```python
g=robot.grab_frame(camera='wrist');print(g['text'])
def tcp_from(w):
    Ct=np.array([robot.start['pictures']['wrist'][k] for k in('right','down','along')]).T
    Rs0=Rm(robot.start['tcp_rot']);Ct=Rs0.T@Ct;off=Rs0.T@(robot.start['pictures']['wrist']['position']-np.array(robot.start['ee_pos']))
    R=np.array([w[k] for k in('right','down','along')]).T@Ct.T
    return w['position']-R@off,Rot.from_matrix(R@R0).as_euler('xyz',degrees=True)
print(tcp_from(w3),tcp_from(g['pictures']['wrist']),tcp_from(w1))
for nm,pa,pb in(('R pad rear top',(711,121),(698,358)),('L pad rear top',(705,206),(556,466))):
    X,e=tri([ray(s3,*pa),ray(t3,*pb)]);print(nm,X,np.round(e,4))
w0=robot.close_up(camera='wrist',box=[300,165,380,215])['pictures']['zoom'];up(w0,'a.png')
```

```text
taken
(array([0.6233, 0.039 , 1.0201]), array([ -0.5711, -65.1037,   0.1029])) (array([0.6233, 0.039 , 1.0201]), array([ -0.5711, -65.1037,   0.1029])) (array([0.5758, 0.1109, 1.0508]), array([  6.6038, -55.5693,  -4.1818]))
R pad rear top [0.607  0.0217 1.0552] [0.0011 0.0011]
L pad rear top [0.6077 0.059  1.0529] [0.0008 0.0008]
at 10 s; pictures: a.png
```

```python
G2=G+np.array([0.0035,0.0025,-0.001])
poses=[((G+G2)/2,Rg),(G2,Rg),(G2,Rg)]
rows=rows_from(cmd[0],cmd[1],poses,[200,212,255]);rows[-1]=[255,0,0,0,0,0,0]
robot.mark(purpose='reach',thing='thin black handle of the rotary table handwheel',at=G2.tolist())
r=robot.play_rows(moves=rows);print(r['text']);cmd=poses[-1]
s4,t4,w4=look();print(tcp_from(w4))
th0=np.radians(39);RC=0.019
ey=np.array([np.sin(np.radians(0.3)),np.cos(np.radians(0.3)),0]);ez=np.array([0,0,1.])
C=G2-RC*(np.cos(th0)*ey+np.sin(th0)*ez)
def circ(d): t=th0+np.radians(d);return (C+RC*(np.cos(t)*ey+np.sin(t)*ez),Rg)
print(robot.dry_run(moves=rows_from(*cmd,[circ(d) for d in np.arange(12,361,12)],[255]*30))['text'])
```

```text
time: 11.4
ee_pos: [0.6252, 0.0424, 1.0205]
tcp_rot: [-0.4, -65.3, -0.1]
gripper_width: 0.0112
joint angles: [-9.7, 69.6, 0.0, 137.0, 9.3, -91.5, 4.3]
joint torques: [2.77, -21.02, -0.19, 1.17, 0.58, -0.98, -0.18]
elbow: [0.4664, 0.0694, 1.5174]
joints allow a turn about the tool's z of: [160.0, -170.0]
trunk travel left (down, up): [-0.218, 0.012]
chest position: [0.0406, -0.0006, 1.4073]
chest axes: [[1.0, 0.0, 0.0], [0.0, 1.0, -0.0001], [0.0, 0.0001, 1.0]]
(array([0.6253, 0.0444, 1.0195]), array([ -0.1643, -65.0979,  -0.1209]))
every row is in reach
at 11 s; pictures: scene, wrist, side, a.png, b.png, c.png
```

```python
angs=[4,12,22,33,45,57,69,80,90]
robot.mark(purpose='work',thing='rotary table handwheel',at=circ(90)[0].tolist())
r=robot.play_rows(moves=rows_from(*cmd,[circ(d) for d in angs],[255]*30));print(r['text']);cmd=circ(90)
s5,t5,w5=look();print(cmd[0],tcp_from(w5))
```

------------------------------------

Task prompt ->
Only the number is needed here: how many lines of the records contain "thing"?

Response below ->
2